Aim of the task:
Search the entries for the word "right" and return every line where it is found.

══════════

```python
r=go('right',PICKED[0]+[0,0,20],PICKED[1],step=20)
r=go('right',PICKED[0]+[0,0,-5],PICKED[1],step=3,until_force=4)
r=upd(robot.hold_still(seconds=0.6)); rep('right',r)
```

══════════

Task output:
r=go('right',PICKED[0]+[0,0,20],PICKED[1],step=20)
r=go('right',PICKED[0]+[0,0,-5],PICKED[1],step=3,until_force=4)
r=upd(robot.hold_still(seconds=0.6)); rep('right',r)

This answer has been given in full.